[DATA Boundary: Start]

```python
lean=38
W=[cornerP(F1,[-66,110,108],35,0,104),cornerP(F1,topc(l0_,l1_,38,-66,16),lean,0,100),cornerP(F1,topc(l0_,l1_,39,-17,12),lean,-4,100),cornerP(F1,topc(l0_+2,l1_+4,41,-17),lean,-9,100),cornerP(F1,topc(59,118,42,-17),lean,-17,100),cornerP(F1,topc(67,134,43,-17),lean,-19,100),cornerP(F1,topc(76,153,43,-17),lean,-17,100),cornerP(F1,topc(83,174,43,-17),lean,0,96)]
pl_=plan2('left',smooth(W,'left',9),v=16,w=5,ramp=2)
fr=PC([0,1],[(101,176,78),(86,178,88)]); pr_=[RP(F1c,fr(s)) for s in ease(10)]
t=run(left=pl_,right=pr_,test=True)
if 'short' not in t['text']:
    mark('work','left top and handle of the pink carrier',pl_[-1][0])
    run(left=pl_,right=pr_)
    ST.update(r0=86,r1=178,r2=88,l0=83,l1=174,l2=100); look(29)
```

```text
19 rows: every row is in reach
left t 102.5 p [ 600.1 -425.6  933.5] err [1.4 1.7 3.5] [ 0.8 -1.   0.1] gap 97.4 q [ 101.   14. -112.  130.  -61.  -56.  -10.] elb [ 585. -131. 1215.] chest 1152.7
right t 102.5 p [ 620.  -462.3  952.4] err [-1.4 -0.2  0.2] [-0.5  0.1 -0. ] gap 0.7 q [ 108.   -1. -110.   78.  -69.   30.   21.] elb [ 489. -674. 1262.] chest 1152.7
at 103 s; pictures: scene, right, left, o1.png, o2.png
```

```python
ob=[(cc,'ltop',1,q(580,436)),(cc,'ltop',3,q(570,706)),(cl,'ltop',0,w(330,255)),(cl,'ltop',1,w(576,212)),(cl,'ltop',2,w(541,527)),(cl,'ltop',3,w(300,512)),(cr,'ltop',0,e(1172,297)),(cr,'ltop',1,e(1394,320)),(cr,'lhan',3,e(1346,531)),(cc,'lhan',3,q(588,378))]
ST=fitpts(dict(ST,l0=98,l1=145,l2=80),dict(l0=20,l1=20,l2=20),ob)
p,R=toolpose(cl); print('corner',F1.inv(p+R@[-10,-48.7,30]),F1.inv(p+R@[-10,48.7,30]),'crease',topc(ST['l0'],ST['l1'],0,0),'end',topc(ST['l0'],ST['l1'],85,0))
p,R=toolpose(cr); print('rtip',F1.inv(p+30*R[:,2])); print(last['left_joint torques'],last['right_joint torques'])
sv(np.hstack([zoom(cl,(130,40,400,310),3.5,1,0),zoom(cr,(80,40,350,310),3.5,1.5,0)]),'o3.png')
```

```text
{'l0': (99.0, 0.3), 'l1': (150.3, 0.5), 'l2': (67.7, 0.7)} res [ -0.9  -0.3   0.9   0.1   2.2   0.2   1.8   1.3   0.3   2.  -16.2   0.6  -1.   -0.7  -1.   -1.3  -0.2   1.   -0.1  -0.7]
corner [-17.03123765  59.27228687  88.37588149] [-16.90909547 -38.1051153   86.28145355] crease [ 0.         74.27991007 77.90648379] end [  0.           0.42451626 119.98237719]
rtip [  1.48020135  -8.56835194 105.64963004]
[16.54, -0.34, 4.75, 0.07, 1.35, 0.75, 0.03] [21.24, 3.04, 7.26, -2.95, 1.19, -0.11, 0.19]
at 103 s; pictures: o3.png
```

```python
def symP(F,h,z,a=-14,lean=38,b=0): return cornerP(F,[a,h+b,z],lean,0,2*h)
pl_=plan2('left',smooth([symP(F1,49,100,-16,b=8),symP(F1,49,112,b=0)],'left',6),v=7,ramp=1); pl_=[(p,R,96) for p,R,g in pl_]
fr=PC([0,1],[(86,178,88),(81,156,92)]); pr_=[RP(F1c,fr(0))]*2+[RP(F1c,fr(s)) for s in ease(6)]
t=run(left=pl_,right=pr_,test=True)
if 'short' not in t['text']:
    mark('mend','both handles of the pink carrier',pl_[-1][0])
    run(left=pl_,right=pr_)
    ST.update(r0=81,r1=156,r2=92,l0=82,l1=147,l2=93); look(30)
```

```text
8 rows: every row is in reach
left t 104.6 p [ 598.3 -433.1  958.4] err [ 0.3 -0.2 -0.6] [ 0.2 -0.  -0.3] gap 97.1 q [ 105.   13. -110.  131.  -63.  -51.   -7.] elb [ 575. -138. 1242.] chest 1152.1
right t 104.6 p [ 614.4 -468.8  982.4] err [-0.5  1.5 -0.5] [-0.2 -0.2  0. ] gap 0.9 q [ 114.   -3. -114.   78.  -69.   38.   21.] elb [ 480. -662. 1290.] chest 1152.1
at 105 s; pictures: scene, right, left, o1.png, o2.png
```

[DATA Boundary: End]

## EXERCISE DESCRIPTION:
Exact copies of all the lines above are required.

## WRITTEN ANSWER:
```python
lean=38
W=[cornerP(F1,[-66,110,108],35,0,104),cornerP(F1,topc(l0_,l1_,38,-66,16),lean,0,100),cornerP(F1,topc(l0_,l1_,39,-17,12),lean,-4,100),cornerP(F1,topc(l0_+2,l1_+4,41,-17),lean,-9,100),cornerP(F1,topc(59,118,42,-17),lean,-17,100),cornerP(F1,topc(67,134,43,-17),lean,-19,100),cornerP(F1,topc(76,153,43,-17),lean,-17,100),cornerP(F1,topc(83,174,43,-17),lean,0,96)]
pl_=plan2('left',smooth(W,'left',9),v=16,w=5,ramp=2)
fr=PC([0,1],[(101,176,78),(86,178,88)]); pr_=[RP(F1c,fr(s)) for s in ease(10)]
t=run(left=pl_,right=pr_,test=True)
if 'short' not in t['text']:
    mark('work','left top and handle of the pink carrier',pl_[-1][0])
    run(left=pl_,right=pr_)
    ST.update(r0=86,r1=178,r2=88,l0=83,l1=174,l2=100); look(29)
```

```text
19 rows: every row is in reach
left t 102.5 p [ 600.1 -425.6  933.5] err [1.4 1.7 3.5] [ 0.8 -1.   0.1] gap 97.4 q [ 101.   14. -112.  130.  -61.  -56.  -10.] elb [ 585. -131. 1215.] chest 1152.7
right t 102.5 p [ 620.  -462.3  952.4] err [-1.4 -0.2  0.2] [-0.5  0.1 -0. ] gap 0.7 q [ 108.   -1. -110.   78.  -69.   30.   21.] elb [ 489. -674. 1262.] chest 1152.7
at 103 s; pictures: scene, right, left, o1.png, o2.png
```

```python
ob=[(cc,'ltop',1,q(580,436)),(cc,'ltop',3,q(570,706)),(cl,'ltop',0,w(330,255)),(cl,'ltop',1,w(576,212)),(cl,'ltop',2,w(541,527)),(cl,'ltop',3,w(300,512)),(cr,'ltop',0,e(1172,297)),(cr,'ltop',1,e(1394,320)),(cr,'lhan',3,e(1346,531)),(cc,'lhan',3,q(588,378))]
ST=fitpts(dict(ST,l0=98,l1=145,l2=80),dict(l0=20,l1=20,l2=20),ob)
p,R=toolpose(cl); print('corner',F1.inv(p+R@[-10,-48.7,30]),F1.inv(p+R@[-10,48.7,30]),'crease',topc(ST['l0'],ST['l1'],0,0),'end',topc(ST['l0'],ST['l1'],85,0))
p,R=toolpose(cr); print('rtip',F1.inv(p+30*R[:,2])); print(last['left_joint torques'],last['right_joint torques'])
sv(np.hstack([zoom(cl,(130,40,400,310),3.5,1,0),zoom(cr,(80,40,350,310),3.5,1.5,0)]),'o3.png')
```

```text
{'l0': (99.0, 0.3), 'l1': (150.3, 0.5), 'l2': (67.7, 0.7)} res [ -0.9  -0.3   0.9   0.1   2.2   0.2   1.8   1.3   0.3   2.  -16.2   0.6  -1.   -0.7  -1.   -1.3  -0.2   1.   -0.1  -0.7]
corner [-17.03123765  59.27228687  88.37588149] [-16.90909547 -38.1051153   86.28145355] crease [ 0.         74.27991007 77.90648379] end [  0.           0.42451626 119.98237719]
rtip [  1.48020135  -8.56835194 105.64963004]
[16.54, -0.34, 4.75, 0.07, 1.35, 0.75, 0.03] [21.24, 3.04, 7.26, -2.95, 1.19, -0.11, 0.19]
at 103 s; pictures: o3.png
```

```python
def symP(F,h,z,a=-14,lean=38,b=0): return cornerP(F,[a,h+b,z],lean,0,2*h)
pl_=plan2('left',smooth([symP(F1,49,100,-16,b=8),symP(F1,49,112,b=0)],'left',6),v=7,ramp=1); pl_=[(p,R,96) for p,R,g in pl_]
fr=PC([0,1],[(86,178,88),(81,156,92)]); pr_=[RP(F1c,fr(0))]*2+[RP(F1c,fr(s)) for s in ease(6)]
t=run(left=pl_,right=pr_,test=True)
if 'short' not in t['text']:
    mark('mend','both handles of the pink carrier',pl_[-1][0])
    run(left=pl_,right=pr_)
    ST.update(r0=81,r1=156,r2=92,l0=82,l1=147,l2=93); look(30)
```

```text
8 rows: every row is in reach
left t 104.6 p [ 598.3 -433.1  958.4] err [ 0.3 -0.2 -0.6] [ 0.2 -0.  -0.3] gap 97.1 q [ 105.   13. -110.  131.  -63.  -51.   -7.] elb [ 575. -138. 1242.] chest 1152.1
right t 104.6 p [ 614.4 -468.8  982.4] err [-0.5  1.5 -0.5] [-0.2 -0.2  0. ] gap 0.9 q [ 114.   -3. -114.   78.  -69.   38.   21.] elb [ 480. -662. 1290.] chest 1152.1
at 105 s; pictures: scene, right, left, o1.png, o2.png
```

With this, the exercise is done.